General Illness Information
FIBROCYSTIC BREAST DISEASE
Common Name: Benign breast disease
Description: Fibrocystic breast disease is a generalized term for non- malignant lumps in breasts, causing pain. Although it is called a disease, it is not really a disease. Therefore the term benign breast disease or fibrocystic condition would be more appropriate. The benign lumps are usually smooth, regular and mobile.
At least 50% of women have benign breast disease during their lifetime. Affects women in childbearing years, more common age 30-50. Rare in menopausal women not receiving hormone replacement therapy.
Fibrocystic breast disease is the most frequent cause of lumps in the breast.
Causes: Causes of benign breast disease are unknown, but lumps are probably sustained by estrogen and possibly also related to dietary fat and caffeine intake. In some cases may be associated with increased levels of prolactin ( a hormone secreted by pituitary gland).
Very little is known about genetic aspects of fibrocystic breast disease, but family history of cysts is common.
- Until research is conclusive, avoid smoking and caffeine;
- Practice monthly breast self-examination to check breasts for lumps and changes in lumps after diagnosis. Report any changes to your doctor;
- Routine mammogram studies, to screen for cancer.
Signs & Symptoms
- May not have any symptoms;
- Painful tender breast lump, either solitary or more commonly multiple tender lumps, usually in upper outer quadrants of the breast.

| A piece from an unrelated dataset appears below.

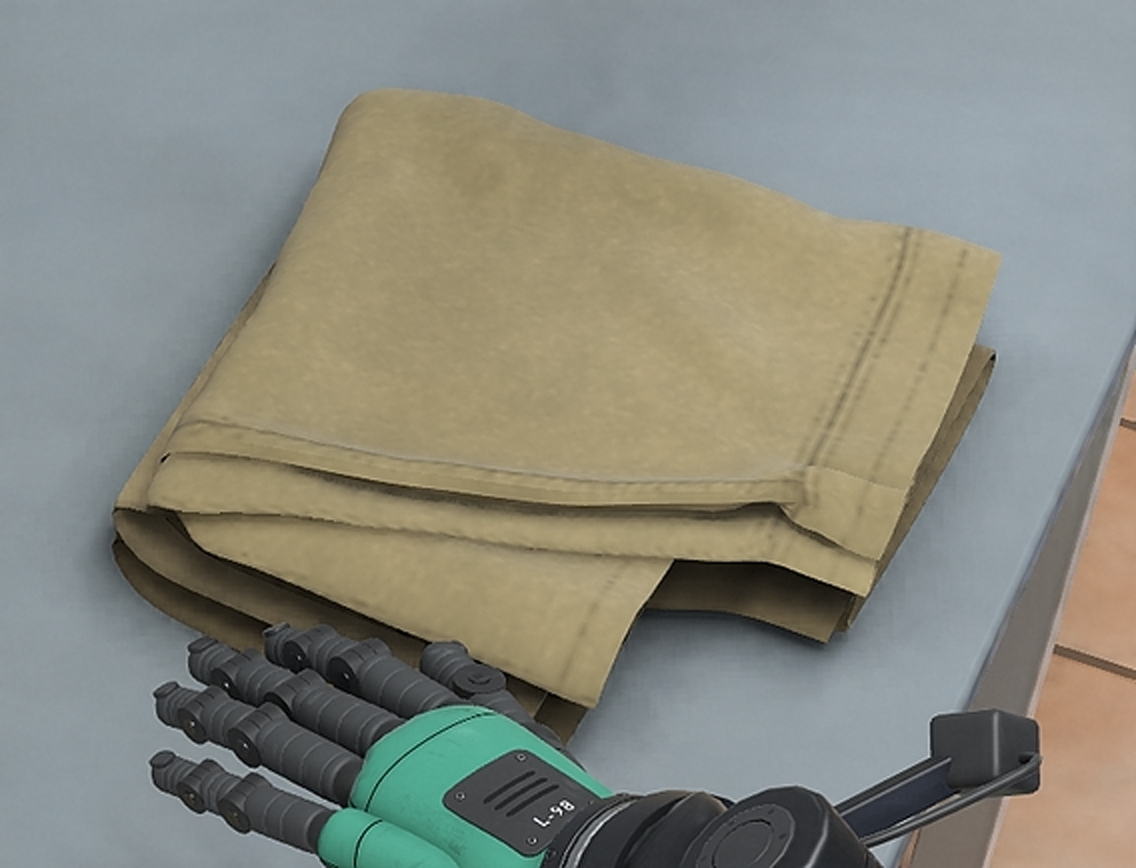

These lumpsÂ have a tendency to resolve spontaneously, often after menses;
- Pain usually worse before menstrual periods;
- May be indistinguishable from cancerous tumor of the breast;
- Breast engorgement;
- Breast thickening;
- Nipple discharge (sometimes).
Some studies indicate that ingestion of methylxanthine- containing substances (e.g. coffee, tea, cola and chocolates), and smoking cigarettes are associated with a higher incidence and greater extent of fibrocystic breast disease.
Diagnosis & Treatment
Diagnostic evaluation may include a physical examination, mammogram, ultrasonograph (useful for distinguishing cystic from solid lesion) and surgical diagnostic procedures such as biopsy or cyst aspiration. Routine laboratory tests are not helpful in evaluation of benign breast disease.
- Examine breasts carefully each month, a few days after the onset of menstruation. Report any changes in lumps that have been diagnosed previously;
- Visit your doctor at least every 6 months for a breast exam or other studies, especially if you have a family history of cancer;
- Cold compresses may be helpful for relieving discomfort or pain;
- Wear a well-fitting, supportive bra (day and night);
- Possibly, excision of benign tumors or fat necrosis lesions.

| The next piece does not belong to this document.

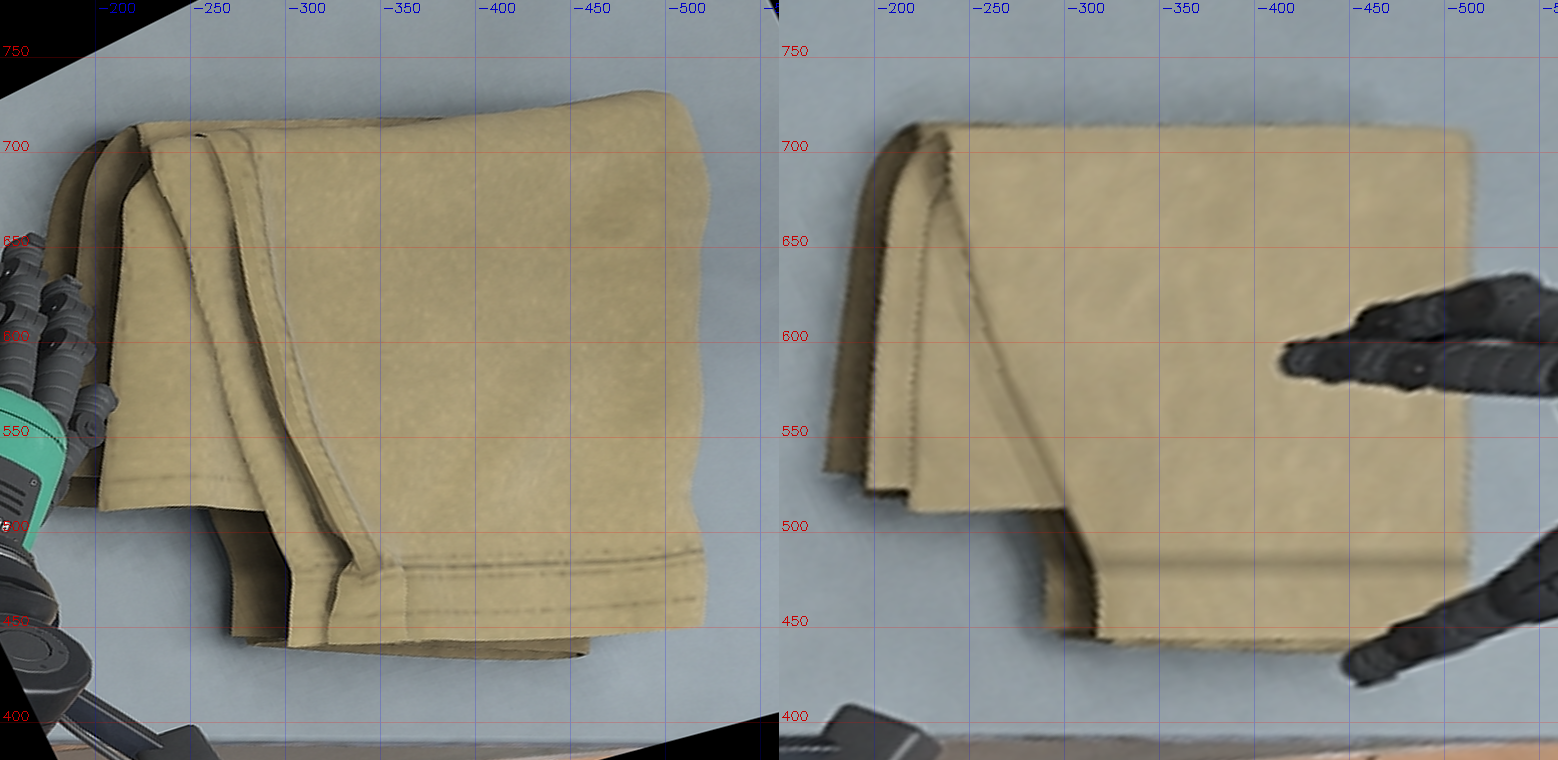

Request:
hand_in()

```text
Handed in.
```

- For pain, analgesics may be recommended;
- For cyclical pain unresponsive to general measures, oral contraceptives (birth control pills) have been shown to eliminate breast pain, usually after the first cycle of pills, and improve fibrocystic changes after 6 months of treatment;
- Progestins such as medroxyprogesterone acetate (Provera), 10mg. from day 15 to 25 of the menstrual cycle, provide symptomatic relief in 80 to 85% of women;
- For very severe disease, danazol, bromocriptine (Parlodel) or tamoxifen may be prescribed;
- There is some evidence that a combination of vitamin E , B-complex,and selenium may be beneficial.
No restrictions. Avoid activities that may cause trauma to the breasts.
No special diet, but avoid smoking and caffeine, chocolate, and cola drinks.
Fibrocystic changes can make physical examinations and mammograms difficult to interpret. Some lumps appear benign, but may be cancerous. Diagnostic studies, including biopsy, are often necessary to rule out malignancy.
Women with fibrocystic breast disease continue to have breast lumps that appear and dissolve; some remain permanently. The disorder is presently incurable, but it does not jeopardize health. Some cysts can be aspirated in a doctor’s office, causing the lump to disappear. If the lump does not disappear completely after aspiration, it may be cancerous and should be diagnosed by biopsy and microscopic analysis.